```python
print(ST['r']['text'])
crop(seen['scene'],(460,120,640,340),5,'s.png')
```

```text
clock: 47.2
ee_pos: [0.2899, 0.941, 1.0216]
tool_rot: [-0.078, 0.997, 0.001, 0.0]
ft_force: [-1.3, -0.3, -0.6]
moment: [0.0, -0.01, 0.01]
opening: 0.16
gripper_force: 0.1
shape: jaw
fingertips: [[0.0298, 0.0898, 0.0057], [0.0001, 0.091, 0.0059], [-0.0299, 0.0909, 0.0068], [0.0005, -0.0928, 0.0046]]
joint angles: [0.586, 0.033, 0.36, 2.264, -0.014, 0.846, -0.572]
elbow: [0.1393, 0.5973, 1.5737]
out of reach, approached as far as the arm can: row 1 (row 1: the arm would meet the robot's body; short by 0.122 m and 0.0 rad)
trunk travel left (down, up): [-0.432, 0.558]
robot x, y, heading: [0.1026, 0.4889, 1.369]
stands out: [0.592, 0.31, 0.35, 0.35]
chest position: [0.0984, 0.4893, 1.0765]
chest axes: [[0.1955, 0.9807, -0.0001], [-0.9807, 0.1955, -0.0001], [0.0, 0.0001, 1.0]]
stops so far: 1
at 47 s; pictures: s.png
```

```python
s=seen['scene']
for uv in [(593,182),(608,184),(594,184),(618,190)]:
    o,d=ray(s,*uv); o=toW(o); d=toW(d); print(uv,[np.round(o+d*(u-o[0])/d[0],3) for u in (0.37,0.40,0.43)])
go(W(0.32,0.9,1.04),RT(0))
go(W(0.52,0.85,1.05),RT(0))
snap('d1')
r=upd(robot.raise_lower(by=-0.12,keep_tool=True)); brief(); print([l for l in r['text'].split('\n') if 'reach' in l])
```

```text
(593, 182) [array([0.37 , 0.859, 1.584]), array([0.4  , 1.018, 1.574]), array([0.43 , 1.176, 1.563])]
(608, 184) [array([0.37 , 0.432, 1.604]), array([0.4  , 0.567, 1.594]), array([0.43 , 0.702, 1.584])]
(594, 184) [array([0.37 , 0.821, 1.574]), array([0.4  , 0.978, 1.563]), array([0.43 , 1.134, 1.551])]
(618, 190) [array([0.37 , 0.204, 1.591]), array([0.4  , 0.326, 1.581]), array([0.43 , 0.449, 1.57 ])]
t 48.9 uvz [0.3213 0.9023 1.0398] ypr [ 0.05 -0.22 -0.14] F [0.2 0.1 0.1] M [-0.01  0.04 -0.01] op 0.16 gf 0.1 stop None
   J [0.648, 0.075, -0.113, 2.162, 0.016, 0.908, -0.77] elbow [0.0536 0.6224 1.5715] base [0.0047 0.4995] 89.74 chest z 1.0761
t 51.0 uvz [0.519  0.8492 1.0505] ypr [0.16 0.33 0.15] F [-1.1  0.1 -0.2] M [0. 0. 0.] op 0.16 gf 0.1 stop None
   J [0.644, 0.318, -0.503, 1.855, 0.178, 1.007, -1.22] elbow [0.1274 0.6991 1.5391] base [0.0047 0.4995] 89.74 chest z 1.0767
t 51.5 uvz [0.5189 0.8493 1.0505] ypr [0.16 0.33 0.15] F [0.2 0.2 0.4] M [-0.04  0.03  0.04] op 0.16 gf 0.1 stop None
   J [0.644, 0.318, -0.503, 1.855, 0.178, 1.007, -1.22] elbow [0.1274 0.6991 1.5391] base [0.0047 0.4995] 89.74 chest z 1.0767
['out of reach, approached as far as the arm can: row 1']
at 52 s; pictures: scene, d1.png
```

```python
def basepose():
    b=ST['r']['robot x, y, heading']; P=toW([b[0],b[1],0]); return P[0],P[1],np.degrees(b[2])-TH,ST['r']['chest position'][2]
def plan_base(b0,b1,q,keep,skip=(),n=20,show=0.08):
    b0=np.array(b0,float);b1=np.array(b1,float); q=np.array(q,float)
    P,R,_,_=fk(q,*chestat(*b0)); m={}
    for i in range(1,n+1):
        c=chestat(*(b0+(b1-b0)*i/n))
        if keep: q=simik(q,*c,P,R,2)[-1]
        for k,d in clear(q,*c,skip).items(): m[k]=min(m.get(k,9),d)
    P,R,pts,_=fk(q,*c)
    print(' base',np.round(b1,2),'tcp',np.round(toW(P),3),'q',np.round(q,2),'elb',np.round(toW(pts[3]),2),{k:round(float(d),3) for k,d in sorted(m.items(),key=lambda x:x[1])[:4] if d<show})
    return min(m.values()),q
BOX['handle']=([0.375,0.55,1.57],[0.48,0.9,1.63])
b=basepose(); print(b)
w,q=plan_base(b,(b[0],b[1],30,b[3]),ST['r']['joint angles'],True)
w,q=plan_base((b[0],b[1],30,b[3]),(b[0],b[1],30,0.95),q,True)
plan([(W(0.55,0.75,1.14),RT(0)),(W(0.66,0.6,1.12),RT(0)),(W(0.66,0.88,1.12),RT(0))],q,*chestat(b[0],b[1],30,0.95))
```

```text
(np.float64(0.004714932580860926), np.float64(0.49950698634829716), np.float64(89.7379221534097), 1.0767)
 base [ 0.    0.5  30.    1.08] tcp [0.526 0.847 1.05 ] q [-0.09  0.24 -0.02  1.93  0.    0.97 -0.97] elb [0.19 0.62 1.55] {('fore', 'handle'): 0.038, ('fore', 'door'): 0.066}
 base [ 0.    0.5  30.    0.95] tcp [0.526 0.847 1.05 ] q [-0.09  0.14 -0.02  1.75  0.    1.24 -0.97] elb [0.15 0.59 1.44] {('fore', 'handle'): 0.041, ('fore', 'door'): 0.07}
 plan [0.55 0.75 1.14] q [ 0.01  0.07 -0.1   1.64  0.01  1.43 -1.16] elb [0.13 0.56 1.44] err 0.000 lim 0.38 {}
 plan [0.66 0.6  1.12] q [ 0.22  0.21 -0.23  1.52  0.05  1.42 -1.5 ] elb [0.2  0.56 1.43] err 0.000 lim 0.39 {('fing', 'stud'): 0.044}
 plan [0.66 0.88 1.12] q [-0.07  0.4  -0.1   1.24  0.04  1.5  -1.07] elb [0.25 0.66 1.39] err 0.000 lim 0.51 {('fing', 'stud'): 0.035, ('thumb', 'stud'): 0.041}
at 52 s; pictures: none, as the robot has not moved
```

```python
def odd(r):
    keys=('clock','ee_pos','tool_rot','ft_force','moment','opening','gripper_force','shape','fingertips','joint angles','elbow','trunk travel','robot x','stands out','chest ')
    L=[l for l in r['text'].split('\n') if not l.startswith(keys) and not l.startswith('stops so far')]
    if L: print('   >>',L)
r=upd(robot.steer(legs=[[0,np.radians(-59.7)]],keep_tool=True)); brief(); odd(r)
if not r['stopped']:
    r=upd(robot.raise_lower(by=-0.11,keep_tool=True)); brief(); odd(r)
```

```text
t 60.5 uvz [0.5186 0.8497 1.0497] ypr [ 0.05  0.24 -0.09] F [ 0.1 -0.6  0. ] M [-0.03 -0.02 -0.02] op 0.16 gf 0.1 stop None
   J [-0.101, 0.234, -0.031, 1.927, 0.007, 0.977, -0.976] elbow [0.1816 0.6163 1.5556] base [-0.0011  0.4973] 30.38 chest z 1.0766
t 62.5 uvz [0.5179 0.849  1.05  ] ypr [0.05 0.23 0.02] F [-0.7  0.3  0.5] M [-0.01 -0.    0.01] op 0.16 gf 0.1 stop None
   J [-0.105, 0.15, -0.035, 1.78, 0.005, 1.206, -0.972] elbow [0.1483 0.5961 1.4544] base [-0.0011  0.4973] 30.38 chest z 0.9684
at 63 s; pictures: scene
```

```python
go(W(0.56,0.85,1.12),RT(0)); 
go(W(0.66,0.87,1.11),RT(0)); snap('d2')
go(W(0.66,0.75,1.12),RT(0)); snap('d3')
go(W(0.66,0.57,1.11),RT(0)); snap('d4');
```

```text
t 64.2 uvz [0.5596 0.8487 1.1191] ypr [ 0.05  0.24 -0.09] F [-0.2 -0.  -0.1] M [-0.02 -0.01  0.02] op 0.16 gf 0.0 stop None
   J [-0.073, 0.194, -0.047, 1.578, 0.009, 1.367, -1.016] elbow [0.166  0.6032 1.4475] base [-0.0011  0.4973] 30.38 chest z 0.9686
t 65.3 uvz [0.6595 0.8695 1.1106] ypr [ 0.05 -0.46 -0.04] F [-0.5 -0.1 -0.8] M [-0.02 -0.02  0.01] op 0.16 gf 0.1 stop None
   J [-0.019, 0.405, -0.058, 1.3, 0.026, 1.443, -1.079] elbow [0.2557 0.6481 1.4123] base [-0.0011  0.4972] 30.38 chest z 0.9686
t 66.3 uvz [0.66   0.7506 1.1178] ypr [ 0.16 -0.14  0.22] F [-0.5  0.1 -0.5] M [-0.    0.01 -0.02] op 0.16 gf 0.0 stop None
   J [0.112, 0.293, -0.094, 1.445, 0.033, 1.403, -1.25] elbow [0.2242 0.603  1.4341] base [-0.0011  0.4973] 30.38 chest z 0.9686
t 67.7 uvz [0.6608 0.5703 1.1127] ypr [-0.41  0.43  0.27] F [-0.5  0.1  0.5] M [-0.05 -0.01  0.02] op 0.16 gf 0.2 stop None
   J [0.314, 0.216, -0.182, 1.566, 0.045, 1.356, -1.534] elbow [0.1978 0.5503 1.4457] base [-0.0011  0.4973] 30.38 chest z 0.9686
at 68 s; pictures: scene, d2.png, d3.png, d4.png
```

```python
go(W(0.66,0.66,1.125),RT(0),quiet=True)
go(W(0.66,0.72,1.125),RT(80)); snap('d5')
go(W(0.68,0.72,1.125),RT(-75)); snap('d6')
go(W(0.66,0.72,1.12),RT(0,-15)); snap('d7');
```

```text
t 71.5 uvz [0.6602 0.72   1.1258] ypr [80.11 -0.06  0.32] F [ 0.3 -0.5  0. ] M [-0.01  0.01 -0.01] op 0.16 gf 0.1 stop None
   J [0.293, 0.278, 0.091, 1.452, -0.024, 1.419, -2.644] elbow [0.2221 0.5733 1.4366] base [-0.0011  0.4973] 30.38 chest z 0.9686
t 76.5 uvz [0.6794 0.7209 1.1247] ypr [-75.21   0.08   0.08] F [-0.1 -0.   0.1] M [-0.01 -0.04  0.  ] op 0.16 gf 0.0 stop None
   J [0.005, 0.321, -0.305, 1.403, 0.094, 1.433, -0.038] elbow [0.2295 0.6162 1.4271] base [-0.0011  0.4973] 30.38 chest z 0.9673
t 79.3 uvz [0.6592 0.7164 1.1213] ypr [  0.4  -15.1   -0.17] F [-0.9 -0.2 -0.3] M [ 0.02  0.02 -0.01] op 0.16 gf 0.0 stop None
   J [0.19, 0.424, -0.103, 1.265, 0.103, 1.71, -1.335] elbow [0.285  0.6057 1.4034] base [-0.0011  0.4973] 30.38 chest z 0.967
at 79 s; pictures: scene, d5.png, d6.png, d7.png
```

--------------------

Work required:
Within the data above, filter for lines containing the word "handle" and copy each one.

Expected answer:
BOX['handle']=([0.375,0.55,1.57],[0.48,0.9,1.63])
 base [ 0.    0.5  30.    1.08] tcp [0.526 0.847 1.05 ] q [-0.09  0.24 -0.02  1.93  0.    0.97 -0.97] elb [0.19 0.62 1.55] {('fore', 'handle'): 0.038, ('fore', 'door'): 0.066}
 base [ 0.    0.5  30.    0.95] tcp [0.526 0.847 1.05 ] q [-0.09  0.14 -0.02  1.75  0.    1.24 -0.97] elb [0.15 0.59 1.44] {('fore', 'handle'): 0.041, ('fore', 'door'): 0.07}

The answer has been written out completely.